La magnitud de estos conciertos confirma que una parte relevante de la asistencia corresponde a turistas, muchos de ellos internacionales, posicionando a la ciudad carioca como un destino donde la música impulsa decisiones de viaje.
Con la llegada de mayo, Río de Janeiro se consolida como un destino global para las y los amantes de la música y las experiencias culturales masivas.
La icónica playa de Copacabana se prepara para un nuevo capítulo del evento que ha marcado récords de asistencia. Tras las históricas presentaciones de Madonna en 2024 y Lady Gaga en 2025. Que congregaron alrededor de 1,6 y más de 2 millones de personas, respectivamente. En conciertos gratuitos frente al mar.
Este año, la ciudad proyecta repetir la magia musical el próximo 2 de mayo. Con la plataforma Todo Mundo no Rio. Organizada por la alcaldía y pensada para volver a convertir el primer sábado de mayo en una fecha emblemática para el turismo internacional y local.
Este fenómeno se ha transformado en una tendencia de viaje consolidada. Turistas de América Latina, Estados Unidos y Europa han incorporado el megaconcierto gratuito de Copacabana como un punto de encuentro cultural y de celebración. En paralelo con los circuitos tradicionales por la ciudad.
En ediciones anteriores, miles de personas comenzaron a llegar a la playa desde las 4 de la madrugada. Cuando aún está oscuro y la ciudad se mueve a otro ritmo. La arena todavía fresca, grupos de amigos desplegando toallas, banderas y mochilas. Turistas mezclados con público local y la sensación compartida de estar “guardando lugar” para algo que será histórico forman parte del ritual previo.

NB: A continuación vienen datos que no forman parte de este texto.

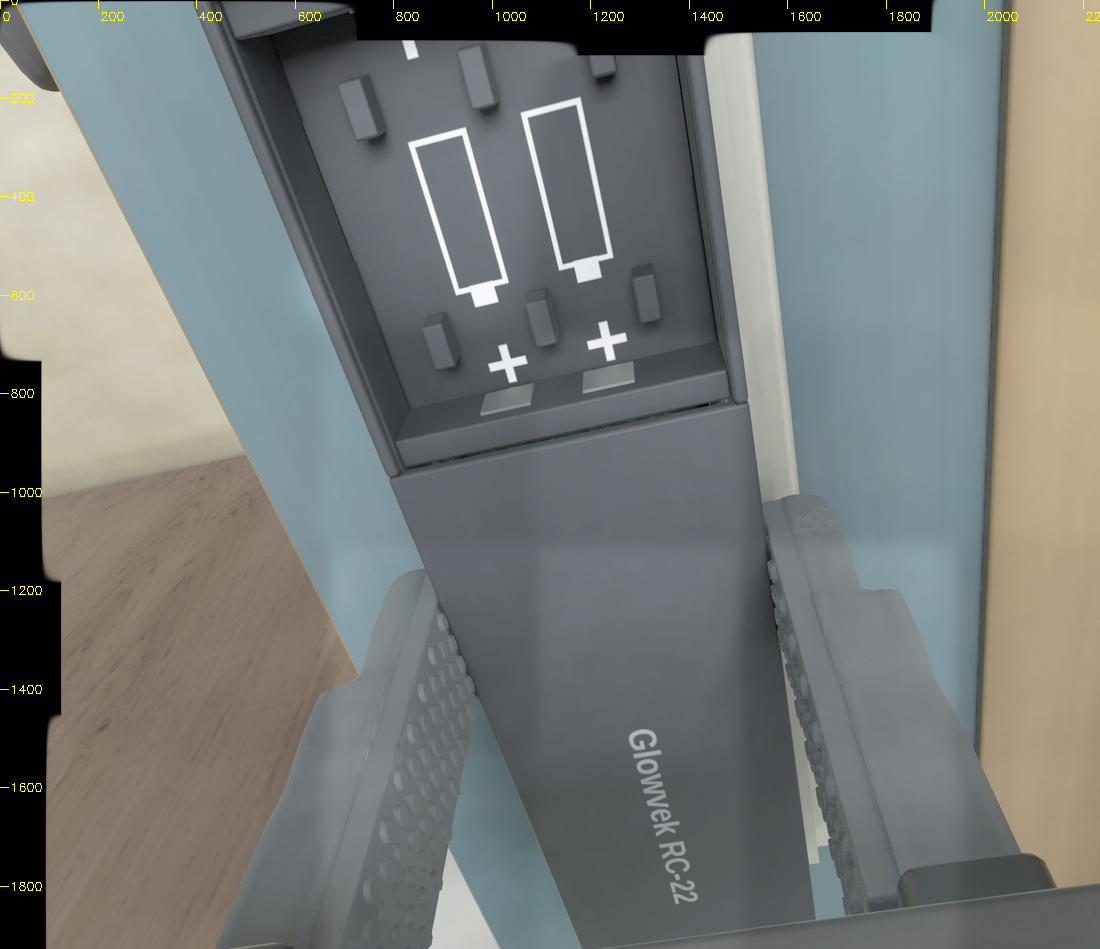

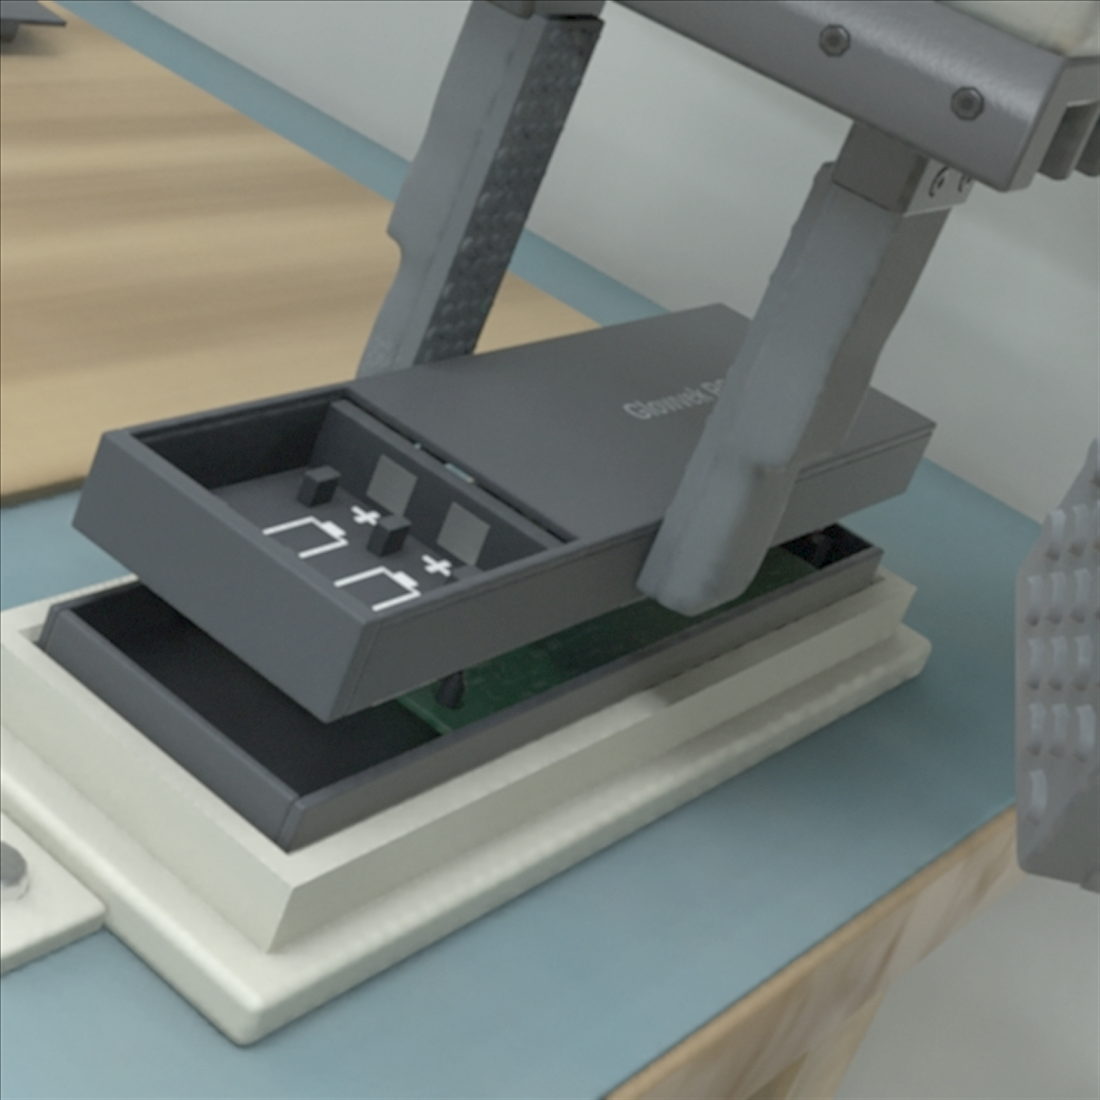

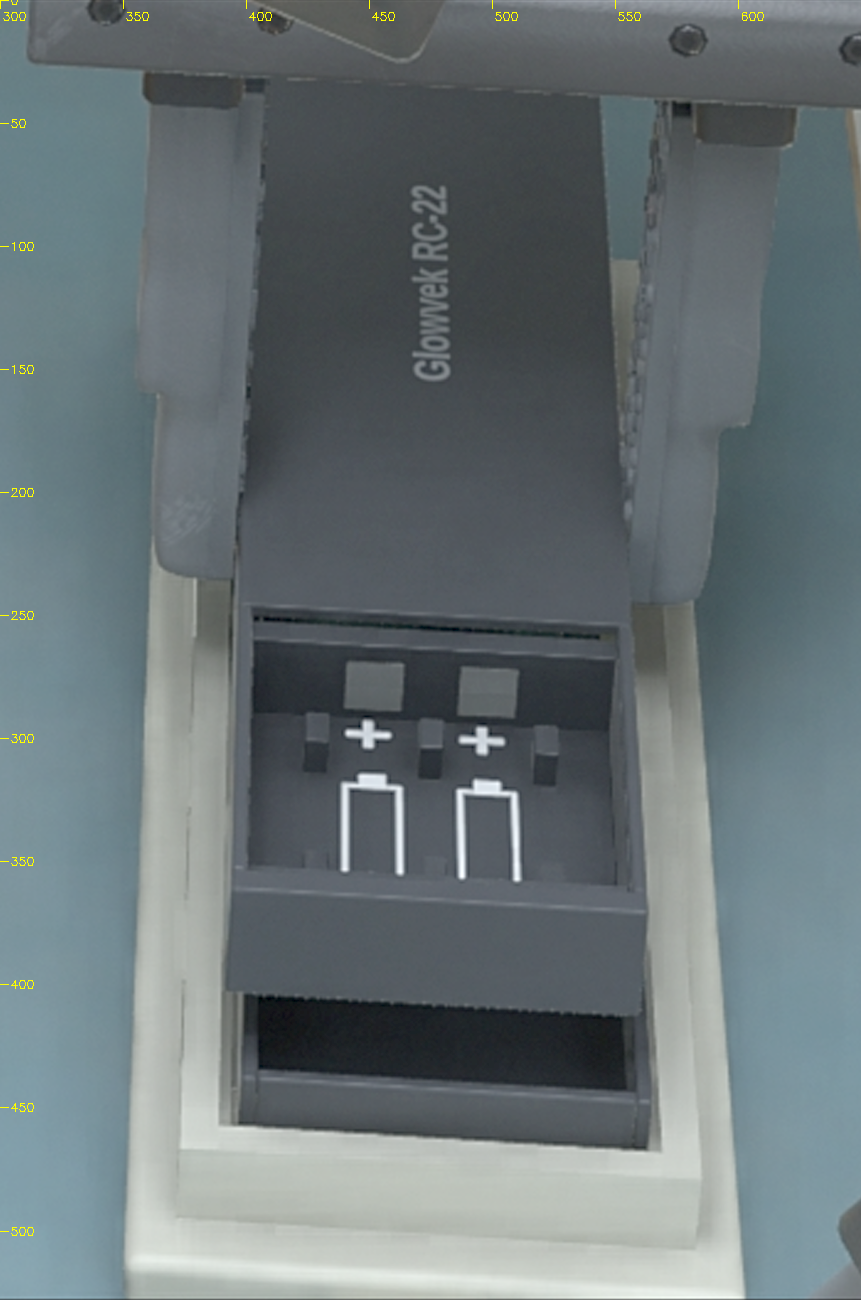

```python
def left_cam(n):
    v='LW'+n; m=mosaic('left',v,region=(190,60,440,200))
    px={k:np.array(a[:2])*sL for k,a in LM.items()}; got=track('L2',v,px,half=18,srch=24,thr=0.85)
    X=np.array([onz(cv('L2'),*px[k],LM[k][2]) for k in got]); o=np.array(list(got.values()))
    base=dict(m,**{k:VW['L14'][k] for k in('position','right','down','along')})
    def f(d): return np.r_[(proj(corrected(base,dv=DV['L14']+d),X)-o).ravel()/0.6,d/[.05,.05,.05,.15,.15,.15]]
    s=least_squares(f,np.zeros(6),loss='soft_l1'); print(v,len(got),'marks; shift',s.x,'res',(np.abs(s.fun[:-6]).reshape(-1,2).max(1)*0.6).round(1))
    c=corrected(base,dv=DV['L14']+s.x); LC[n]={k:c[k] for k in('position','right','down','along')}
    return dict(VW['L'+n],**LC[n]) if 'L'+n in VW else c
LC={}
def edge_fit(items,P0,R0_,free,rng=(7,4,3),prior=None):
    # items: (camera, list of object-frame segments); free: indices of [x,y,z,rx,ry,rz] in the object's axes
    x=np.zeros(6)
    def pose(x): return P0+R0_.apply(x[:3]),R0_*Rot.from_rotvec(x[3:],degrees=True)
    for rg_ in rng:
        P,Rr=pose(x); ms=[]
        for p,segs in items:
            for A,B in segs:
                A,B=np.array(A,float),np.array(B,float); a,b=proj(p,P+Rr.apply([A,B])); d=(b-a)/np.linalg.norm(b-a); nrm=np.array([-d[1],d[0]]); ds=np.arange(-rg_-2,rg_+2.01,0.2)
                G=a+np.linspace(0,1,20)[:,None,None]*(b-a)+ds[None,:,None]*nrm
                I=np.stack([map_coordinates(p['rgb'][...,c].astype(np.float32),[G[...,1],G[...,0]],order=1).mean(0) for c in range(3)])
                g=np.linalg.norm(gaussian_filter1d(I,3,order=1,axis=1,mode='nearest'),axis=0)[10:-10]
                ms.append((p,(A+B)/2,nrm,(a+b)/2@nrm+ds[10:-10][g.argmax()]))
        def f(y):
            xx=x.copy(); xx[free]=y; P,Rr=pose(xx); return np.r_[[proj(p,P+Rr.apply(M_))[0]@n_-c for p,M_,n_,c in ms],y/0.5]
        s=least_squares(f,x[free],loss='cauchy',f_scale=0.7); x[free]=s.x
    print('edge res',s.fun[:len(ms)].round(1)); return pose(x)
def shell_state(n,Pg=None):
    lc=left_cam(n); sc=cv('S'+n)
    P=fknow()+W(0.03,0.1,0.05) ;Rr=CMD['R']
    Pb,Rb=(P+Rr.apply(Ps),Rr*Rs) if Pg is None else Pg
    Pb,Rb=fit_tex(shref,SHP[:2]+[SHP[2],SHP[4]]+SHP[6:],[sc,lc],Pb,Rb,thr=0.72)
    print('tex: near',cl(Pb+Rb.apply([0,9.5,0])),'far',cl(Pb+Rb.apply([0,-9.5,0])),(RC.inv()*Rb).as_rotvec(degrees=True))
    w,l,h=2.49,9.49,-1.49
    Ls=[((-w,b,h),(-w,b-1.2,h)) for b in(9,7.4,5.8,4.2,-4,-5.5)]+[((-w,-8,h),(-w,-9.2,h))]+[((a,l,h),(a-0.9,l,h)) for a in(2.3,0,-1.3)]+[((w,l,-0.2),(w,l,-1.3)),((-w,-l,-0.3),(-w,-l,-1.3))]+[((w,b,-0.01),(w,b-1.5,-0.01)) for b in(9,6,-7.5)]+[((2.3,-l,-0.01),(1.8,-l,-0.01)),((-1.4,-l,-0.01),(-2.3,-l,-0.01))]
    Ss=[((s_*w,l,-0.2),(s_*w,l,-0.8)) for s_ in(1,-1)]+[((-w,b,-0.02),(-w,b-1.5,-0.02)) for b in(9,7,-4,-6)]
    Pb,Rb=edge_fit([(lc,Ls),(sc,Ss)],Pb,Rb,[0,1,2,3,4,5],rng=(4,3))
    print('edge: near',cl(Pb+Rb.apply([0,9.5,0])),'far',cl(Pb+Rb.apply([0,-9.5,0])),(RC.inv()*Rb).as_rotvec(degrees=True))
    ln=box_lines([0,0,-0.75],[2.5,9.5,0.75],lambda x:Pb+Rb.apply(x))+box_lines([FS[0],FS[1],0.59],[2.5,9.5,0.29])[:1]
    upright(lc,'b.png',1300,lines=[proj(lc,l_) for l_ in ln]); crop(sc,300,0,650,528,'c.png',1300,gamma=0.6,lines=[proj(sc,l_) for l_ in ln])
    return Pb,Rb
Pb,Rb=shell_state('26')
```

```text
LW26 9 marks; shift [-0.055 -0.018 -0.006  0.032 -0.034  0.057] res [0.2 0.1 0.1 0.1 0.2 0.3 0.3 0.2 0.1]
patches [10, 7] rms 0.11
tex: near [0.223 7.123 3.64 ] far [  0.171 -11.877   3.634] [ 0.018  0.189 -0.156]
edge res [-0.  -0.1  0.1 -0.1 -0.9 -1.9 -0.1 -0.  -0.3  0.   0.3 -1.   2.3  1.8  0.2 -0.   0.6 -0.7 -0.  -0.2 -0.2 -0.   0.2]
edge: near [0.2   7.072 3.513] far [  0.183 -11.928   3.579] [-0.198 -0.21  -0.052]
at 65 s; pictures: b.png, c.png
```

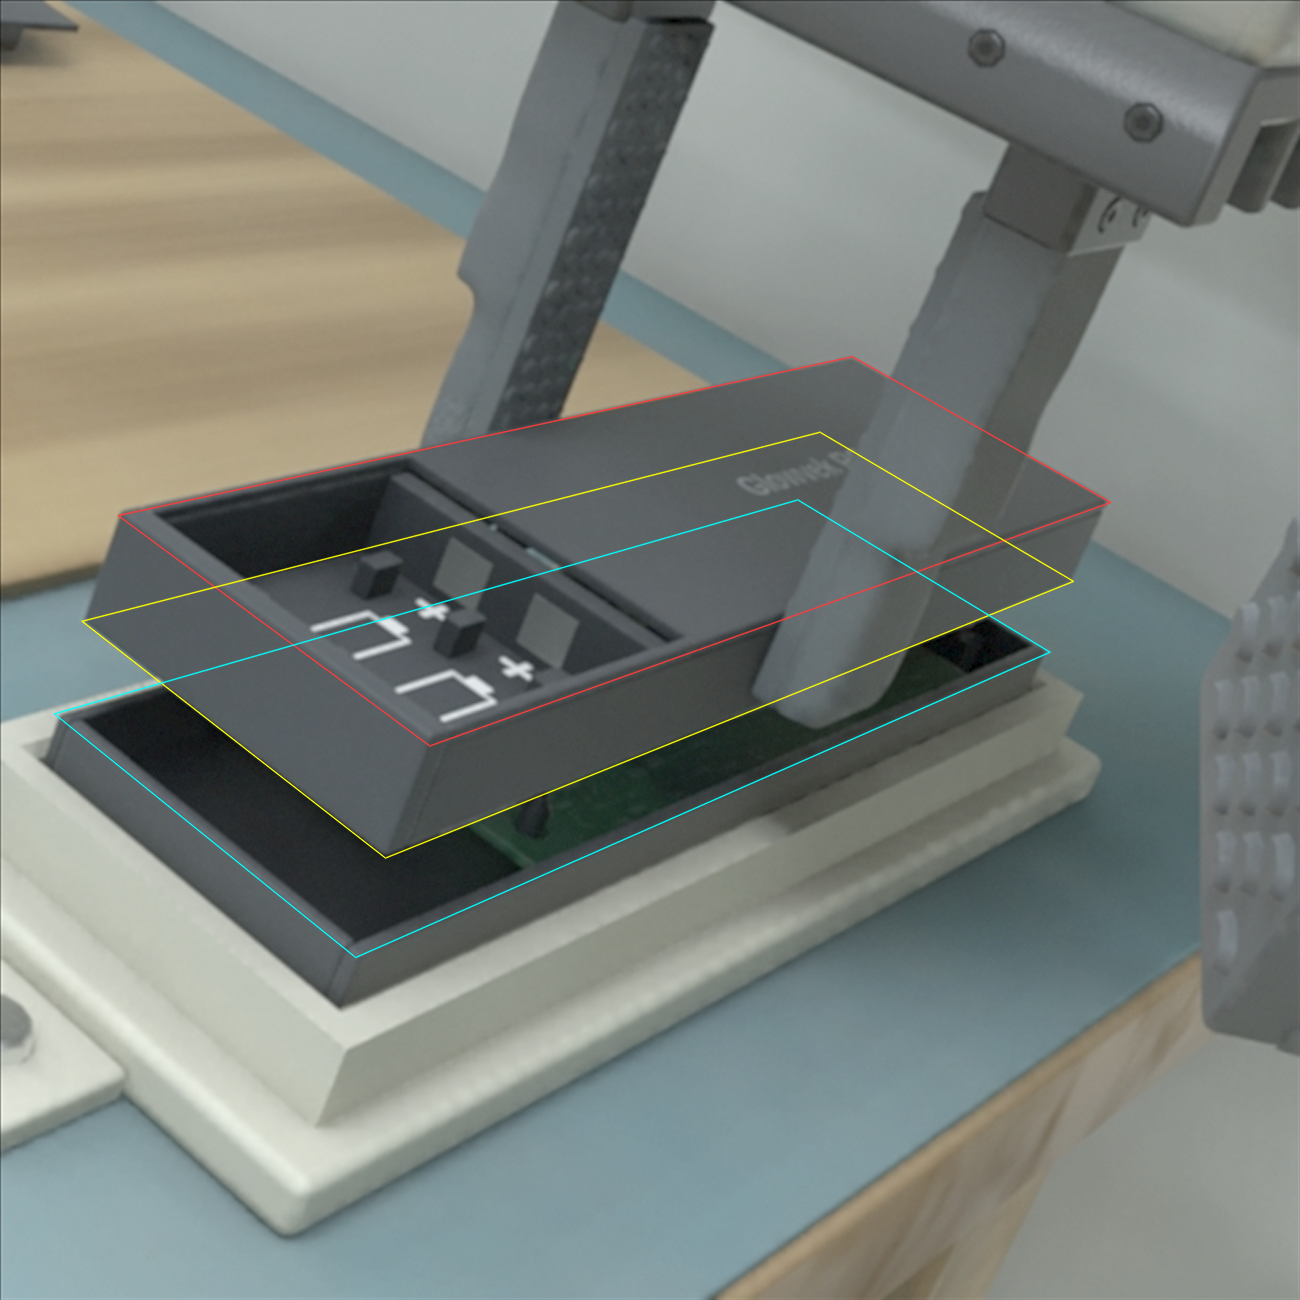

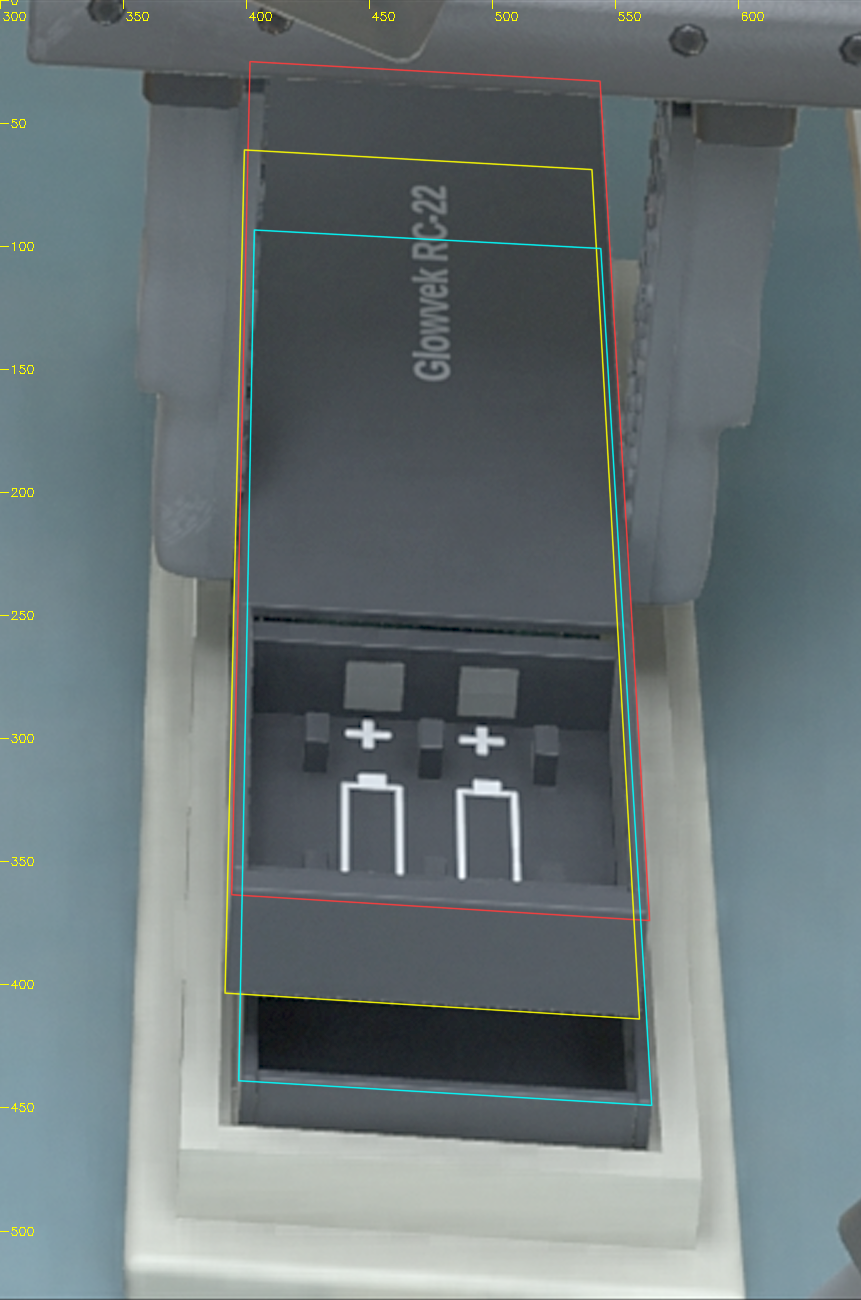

En cuanto a los nombres que comienzan a circular en la industria. Y siguiendo la lógica de ediciones anteriores —artistas globales, con giras activas y repertorios transversales—. Las especulaciones han sido múltiples y apuntan a figuras como Beyoncé, Coldplay, Rihanna, Dua Lipa, Paul McCartney, Adele, U2 o Bruno Mars. Todos con alta convocatoria internacional y fuerte conexión con audiencias latinoamericanas.
En paralelo, nombres como Shakira o Karol G aparecen de forma recurrente en las conversaciones por su trayectoria y vínculo con la región. Mientras que figuras como Britney Spears emergen desde el imaginario colectivo y el deseo del público.
Reforzando el nivel de expectativa que rodea cada anuncio oficial. La confirmación del show principal. Como ha ocurrido en años anteriores, se espera durante los primeros meses del año.
La planificación es parte del ritual. Quienes ya han vivido estos conciertos coinciden en lo básico. Llevar agua, idealmente congelada, bloqueador solar en cantidad y aplicación constante, gorro o jockey, ropa liviana y calzado cómodo.
Durante el día, Copacabana se transforma. Vendedores ambulantes recorren la arena, suenan parlantes improvisados y se arman conversaciones espontáneas entre desconocidos. Que comparten sombra, agua, expectativas y fanatismo.
Hay risas, fotos, ensayo de coros y ese clima previo que solo ocurre cuando miles de personas saben que están a punto de vivir algo único. Más que una espera, es una celebración anticipada.
Cuando finalmente cae la tarde y el escenario comienza a encenderse, la sensación es clara. Haber llegado temprano valió la pena. No solo por la ubicación. Sino por haber sido parte del proceso completo, desde la madrugada hasta la noche. En Río, estos conciertos no se consumen. Se viven.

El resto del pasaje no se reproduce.